Around the start of the novel’s second act, Subcutanean segues full-bore into the surreal. Recognizing that they have landed in a dimension just slightly left of center, Ryan and Niko attempt an alliance with their inter-dimensional simulacra in hopes of returning to the correct astral plane. Time spent where one clearly should not be apparently leads to migraines unendurable by either character. However, questions arise as to whether the other Ryan and Niko even want to return. So they must descend into The Downstairs, equipped with prepackaged snacks and glow sticks
How deep must our heroes foray to find the path home and how many versions of themselves block the way? As it turns out: many, all malign. Some are equally green and unsure while others have survived The Downstairs for decades committing acts of the foulest depravity.
Subcutanean is a story about inter-dimensional travel. It’s about the evils that nibble the corners of the quotidian ceaselessly until everything is crumbs. But at its core, it is a novel about friendship: about finding ourselves within the contours of our connection to others. Gazing out at the hellish Dis beneath his bed, Ryan’s thoughts turn towards his friend and the inter-personal sphere encompassing their relationship. Their link, and how unshakable, despite the wickedness inflicted on them and by them is the first ingredient in their exit recipe. It’s about how much braver they are together.

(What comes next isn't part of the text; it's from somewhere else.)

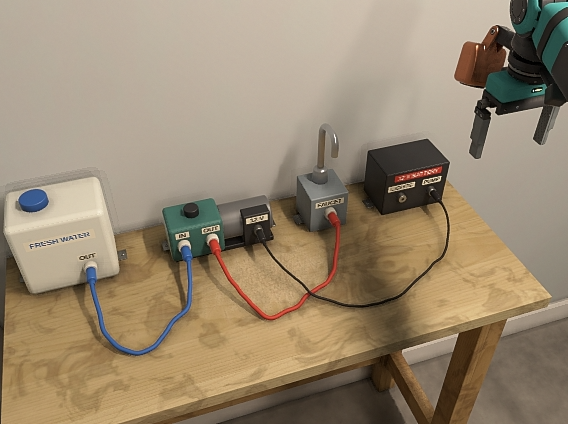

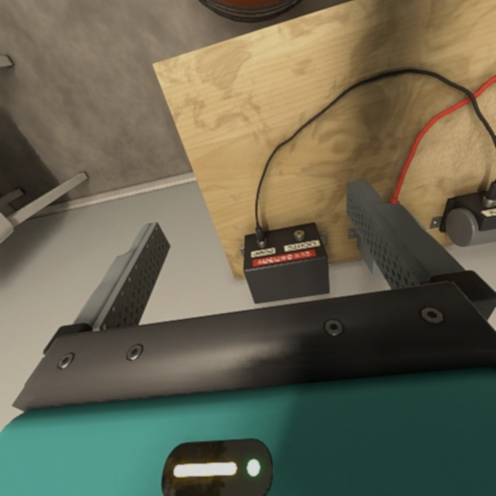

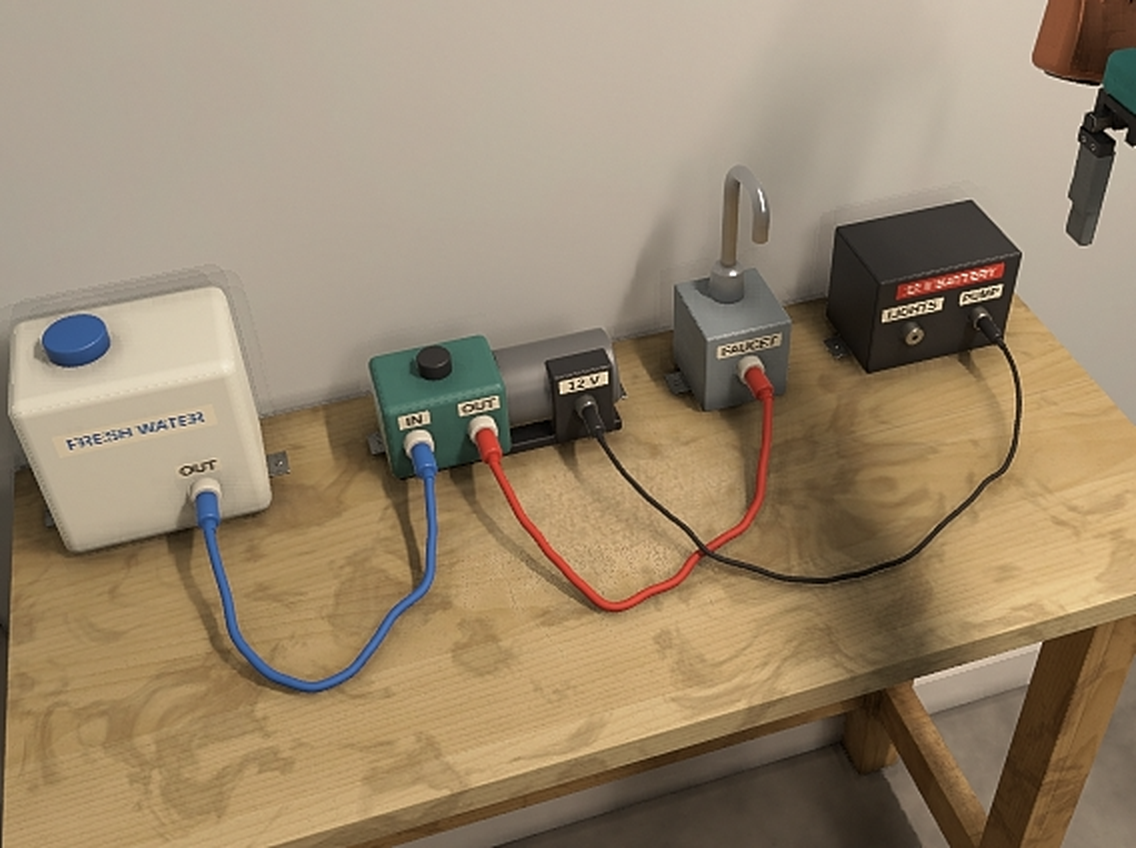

This is what Ryan considers when fleeing for his life, lost amidst limitless, violent, blandness. This is what’s contemplated while traversing grotesque Dali-esque visions of dorm rooms gone awry (one scene has them mounting enormous textbooks). It’s what saves them, as the struggle to escape the caverns threatening to engulf: “The pain doesn’t matter. It’d be worth it. You’re worth it. . . . I belong with you.” The words of best friends who are so much more than best friends. Because Subcutanean is also a story of the self and how immeasurably bolstered it is bathed in the warmth of those who care about us. In this light, hope is never gone. Ryan and Niko spend more than half the book lost in a sunless maze of menace and despair but they never stop searching for a way out. Even as gross distortions of themselves threaten and cajole, they are always best together. Together they can never die, their burden will lift. The novel ends in a beatification of friendship and humanity. And in that blazing clarity they climb—finally ascending the stairs. Rise to a plane Schopenhauer could only ruefully dismiss. Buzz and Woody in Purgatory: You’ve Got a Friend in Me.